Gerindra: Kinerja Menteri Cuma Pencitraan

Dewan Pimpinan Pusat (DPP) Partai Gerindra mendukung rencana Presiden SBY bila ingin melakukan perombakan kabinet (reshuffle). Reshuffle dianggap kebijakan presiden yang patut dilakukan untuk memulihkan kepercayaan publik terhadap pemerintah.

“Untuk meningkatkan kepercayaan publik, pemerintah harus lakukan reshuffle. Jangan kemudian didasari jatah partai. Yang masuk dikabinet haruslah orang-orang yang mumpuni,” kata Wakil Ketua Umum DPP Partai Gerindra, Fadli Zon di DPR, Senin (11/01/2011).

Fadli menilai, saat ini hampir semua menteri belum ada yang bekerja, berbuat untuk rakyat. Yang ada, kata Fadli, hanya kinerja untuk pencitraan saja.

“Berbuat tidak untuk rakyat, tidak terlalu banyak yang terasa, lebih nanyak pencitraan.Hanya laporan tertulis, angka-angka. Tidak diraskan rakyat. Pencitraan seolah-oleh itu kebenaran,” sindir Fadli.

Bila reshuffle dilakukan, Fadli kemudian menyarankan kepada Presiden SBY untuk meniru mantan Presiden Soeharto yang tak perlu melakukan fit and propertest kepada para calon mentrinya ketika itu. Dan reshuffle, katanya lagi, didasari karena kemampuan seseorang, bukan atas intervensi partai politik.

Dalam kesempatan itu, orang dekat Prabowo Subianto ini juga mengkritik keberadaan Setgab koalisi pemerintah. Meski keberadaan Setgab itu sah, namun fungsinya seakan mengebiri lembaga DPR, khususnya para anggota fraksi pendukung pemerintah.

“Setgab sah-sah saja, dianggap sebagai bagian untuk konsolidasi. Namun, Setgab seperti pisau bermata dua. Kalau jelek, kemudian dilakukan transkaksi. Setgab juga seakan mengkerdilkan fungsi DPR,” tegasnya.

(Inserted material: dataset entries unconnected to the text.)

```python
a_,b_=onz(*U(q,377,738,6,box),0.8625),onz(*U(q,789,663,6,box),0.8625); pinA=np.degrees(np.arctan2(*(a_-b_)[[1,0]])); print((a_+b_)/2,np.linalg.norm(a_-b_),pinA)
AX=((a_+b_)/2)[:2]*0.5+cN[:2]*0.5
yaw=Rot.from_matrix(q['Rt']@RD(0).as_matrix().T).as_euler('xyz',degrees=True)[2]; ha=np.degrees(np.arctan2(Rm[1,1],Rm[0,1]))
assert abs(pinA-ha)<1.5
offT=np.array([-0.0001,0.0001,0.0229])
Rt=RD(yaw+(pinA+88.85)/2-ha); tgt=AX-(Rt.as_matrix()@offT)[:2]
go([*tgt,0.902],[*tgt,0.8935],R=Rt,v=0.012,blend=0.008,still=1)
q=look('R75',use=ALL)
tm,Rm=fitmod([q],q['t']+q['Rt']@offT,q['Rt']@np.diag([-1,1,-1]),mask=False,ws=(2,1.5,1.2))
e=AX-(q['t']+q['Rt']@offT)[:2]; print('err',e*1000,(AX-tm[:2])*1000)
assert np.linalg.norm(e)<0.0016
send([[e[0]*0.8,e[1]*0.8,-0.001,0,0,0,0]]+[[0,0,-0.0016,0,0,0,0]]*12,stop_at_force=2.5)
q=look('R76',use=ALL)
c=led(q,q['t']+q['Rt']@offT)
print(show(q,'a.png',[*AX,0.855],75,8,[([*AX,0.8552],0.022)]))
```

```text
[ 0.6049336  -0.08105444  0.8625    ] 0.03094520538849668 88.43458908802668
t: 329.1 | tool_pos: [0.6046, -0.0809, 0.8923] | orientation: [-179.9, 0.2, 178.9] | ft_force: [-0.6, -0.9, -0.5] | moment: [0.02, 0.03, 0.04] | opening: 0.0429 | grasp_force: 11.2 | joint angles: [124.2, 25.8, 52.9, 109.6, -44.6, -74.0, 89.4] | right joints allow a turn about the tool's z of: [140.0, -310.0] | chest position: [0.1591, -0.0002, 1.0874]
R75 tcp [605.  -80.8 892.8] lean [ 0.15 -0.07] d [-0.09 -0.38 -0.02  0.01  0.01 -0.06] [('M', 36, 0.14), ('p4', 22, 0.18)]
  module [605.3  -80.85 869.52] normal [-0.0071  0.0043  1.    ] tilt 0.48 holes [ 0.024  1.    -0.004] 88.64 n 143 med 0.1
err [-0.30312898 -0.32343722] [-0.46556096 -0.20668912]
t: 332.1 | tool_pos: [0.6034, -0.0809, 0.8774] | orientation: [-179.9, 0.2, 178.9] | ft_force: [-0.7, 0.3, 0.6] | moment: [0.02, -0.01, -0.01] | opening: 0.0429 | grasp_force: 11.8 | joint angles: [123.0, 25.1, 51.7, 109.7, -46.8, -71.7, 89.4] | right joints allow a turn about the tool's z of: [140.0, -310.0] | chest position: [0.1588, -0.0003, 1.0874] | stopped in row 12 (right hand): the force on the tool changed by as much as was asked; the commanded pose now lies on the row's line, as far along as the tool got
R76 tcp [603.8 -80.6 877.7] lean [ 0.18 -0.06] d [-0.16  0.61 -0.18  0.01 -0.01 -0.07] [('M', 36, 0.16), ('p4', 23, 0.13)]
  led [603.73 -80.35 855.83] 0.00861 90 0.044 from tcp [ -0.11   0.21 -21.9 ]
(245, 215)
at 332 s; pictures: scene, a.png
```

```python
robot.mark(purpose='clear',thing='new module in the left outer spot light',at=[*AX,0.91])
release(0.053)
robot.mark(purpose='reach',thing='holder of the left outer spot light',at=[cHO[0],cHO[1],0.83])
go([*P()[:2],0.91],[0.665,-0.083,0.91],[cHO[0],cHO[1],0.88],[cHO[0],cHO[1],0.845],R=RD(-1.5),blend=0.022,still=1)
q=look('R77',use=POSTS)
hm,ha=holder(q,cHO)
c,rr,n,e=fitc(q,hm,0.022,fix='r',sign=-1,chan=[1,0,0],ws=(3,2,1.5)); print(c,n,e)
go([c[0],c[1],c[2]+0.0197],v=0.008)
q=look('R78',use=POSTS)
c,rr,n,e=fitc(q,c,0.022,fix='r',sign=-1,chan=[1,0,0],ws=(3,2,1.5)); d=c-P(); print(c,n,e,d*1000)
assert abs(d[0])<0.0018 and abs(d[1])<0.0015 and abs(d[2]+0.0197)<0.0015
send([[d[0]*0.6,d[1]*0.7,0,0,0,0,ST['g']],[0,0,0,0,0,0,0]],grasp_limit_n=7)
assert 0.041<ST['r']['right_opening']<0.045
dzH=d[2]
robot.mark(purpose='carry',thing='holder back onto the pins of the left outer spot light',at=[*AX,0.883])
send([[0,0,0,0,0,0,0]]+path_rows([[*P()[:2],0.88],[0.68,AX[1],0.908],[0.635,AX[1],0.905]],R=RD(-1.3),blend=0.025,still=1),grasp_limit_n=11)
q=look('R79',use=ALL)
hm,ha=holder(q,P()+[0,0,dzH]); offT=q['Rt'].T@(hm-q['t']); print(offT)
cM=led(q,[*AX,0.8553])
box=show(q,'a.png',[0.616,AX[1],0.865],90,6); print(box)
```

Yang terjadi di DPR, kata Fadli lagi, seakan mengedepankan budaya politik yang  jauh dari harapan demokrasi. Ia kemudian mencontohkan soal mekanisme votting yang seharsnya  tidak boleh tertutup.

“Harusnya kepada orang (voting) terbuka. Dan cara-cara lobi setengah kamar seharusnya juga dihindari,” ujarnya.